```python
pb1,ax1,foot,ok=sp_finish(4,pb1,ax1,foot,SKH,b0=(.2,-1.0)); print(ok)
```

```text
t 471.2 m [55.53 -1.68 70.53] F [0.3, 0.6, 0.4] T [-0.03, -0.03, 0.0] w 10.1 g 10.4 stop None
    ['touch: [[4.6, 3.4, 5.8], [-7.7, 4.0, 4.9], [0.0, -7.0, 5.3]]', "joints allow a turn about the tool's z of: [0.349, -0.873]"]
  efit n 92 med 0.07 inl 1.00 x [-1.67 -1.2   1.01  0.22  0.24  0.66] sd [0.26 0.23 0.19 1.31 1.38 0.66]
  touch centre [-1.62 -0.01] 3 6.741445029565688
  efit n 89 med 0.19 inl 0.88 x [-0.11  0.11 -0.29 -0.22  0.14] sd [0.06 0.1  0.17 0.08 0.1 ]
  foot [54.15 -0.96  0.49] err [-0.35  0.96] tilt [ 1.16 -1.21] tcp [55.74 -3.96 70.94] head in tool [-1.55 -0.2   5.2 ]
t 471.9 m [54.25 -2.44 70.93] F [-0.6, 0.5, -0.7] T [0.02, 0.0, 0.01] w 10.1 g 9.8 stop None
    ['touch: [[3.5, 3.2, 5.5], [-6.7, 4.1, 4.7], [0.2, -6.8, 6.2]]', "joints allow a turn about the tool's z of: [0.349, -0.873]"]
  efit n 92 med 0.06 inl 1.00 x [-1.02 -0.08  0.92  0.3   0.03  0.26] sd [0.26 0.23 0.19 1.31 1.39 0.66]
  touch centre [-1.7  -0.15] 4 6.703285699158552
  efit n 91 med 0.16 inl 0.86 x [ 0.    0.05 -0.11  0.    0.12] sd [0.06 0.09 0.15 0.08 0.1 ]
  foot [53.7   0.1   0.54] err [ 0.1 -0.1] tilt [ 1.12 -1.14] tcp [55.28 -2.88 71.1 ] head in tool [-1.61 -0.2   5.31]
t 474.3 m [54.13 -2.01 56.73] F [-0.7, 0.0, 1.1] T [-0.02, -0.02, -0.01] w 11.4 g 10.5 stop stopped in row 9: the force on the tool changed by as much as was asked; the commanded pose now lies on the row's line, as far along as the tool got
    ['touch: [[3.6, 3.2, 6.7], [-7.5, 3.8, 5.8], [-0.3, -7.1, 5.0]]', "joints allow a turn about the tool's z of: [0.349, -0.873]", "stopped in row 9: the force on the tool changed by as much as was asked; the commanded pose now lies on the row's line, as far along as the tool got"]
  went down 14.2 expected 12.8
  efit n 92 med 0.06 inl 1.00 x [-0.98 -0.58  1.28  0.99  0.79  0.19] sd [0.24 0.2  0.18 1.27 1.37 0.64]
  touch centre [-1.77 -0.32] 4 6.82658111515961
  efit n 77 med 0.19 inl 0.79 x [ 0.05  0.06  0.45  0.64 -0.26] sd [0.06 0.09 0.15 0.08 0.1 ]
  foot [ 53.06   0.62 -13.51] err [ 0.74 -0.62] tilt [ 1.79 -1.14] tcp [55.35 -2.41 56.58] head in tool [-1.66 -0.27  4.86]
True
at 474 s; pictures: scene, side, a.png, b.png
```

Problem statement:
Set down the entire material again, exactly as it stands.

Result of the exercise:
```python
pb1,ax1,foot,ok=sp_finish(4,pb1,ax1,foot,SKH,b0=(.2,-1.0)); print(ok)
```

```text
t 471.2 m [55.53 -1.68 70.53] F [0.3, 0.6, 0.4] T [-0.03, -0.03, 0.0] w 10.1 g 10.4 stop None
    ['touch: [[4.6, 3.4, 5.8], [-7.7, 4.0, 4.9], [0.0, -7.0, 5.3]]', "joints allow a turn about the tool's z of: [0.349, -0.873]"]
  efit n 92 med 0.07 inl 1.00 x [-1.67 -1.2   1.01  0.22  0.24  0.66] sd [0.26 0.23 0.19 1.31 1.38 0.66]
  touch centre [-1.62 -0.01] 3 6.741445029565688
  efit n 89 med 0.19 inl 0.88 x [-0.11  0.11 -0.29 -0.22  0.14] sd [0.06 0.1  0.17 0.08 0.1 ]
  foot [54.15 -0.96  0.49] err [-0.35  0.96] tilt [ 1.16 -1.21] tcp [55.74 -3.96 70.94] head in tool [-1.55 -0.2   5.2 ]
t 471.9 m [54.25 -2.44 70.93] F [-0.6, 0.5, -0.7] T [0.02, 0.0, 0.01] w 10.1 g 9.8 stop None
    ['touch: [[3.5, 3.2, 5.5], [-6.7, 4.1, 4.7], [0.2, -6.8, 6.2]]', "joints allow a turn about the tool's z of: [0.349, -0.873]"]
  efit n 92 med 0.06 inl 1.00 x [-1.02 -0.08  0.92  0.3   0.03  0.26] sd [0.26 0.23 0.19 1.31 1.39 0.66]
  touch centre [-1.7  -0.15] 4 6.703285699158552
  efit n 91 med 0.16 inl 0.86 x [ 0.    0.05 -0.11  0.    0.12] sd [0.06 0.09 0.15 0.08 0.1 ]
  foot [53.7   0.1   0.54] err [ 0.1 -0.1] tilt [ 1.12 -1.14] tcp [55.28 -2.88 71.1 ] head in tool [-1.61 -0.2   5.31]
t 474.3 m [54.13 -2.01 56.73] F [-0.7, 0.0, 1.1] T [-0.02, -0.02, -0.01] w 11.4 g 10.5 stop stopped in row 9: the force on the tool changed by as much as was asked; the commanded pose now lies on the row's line, as far along as the tool got
    ['touch: [[3.6, 3.2, 6.7], [-7.5, 3.8, 5.8], [-0.3, -7.1, 5.0]]', "joints allow a turn about the tool's z of: [0.349, -0.873]", "stopped in row 9: the force on the tool changed by as much as was asked; the commanded pose now lies on the row's line, as far along as the tool got"]
  went down 14.2 expected 12.8
  efit n 92 med 0.06 inl 1.00 x [-0.98 -0.58  1.28  0.99  0.79  0.19] sd [0.24 0.2  0.18 1.27 1.37 0.64]
  touch centre [-1.77 -0.32] 4 6.82658111515961
  efit n 77 med 0.19 inl 0.79 x [ 0.05  0.06  0.45  0.64 -0.26] sd [0.06 0.09 0.15 0.08 0.1 ]
  foot [ 53.06   0.62 -13.51] err [ 0.74 -0.62] tilt [ 1.79 -1.14] tcp [55.35 -2.41 56.58] head in tool [-1.66 -0.27  4.86]
True
at 474 s; pictures: scene, side, a.png, b.png
```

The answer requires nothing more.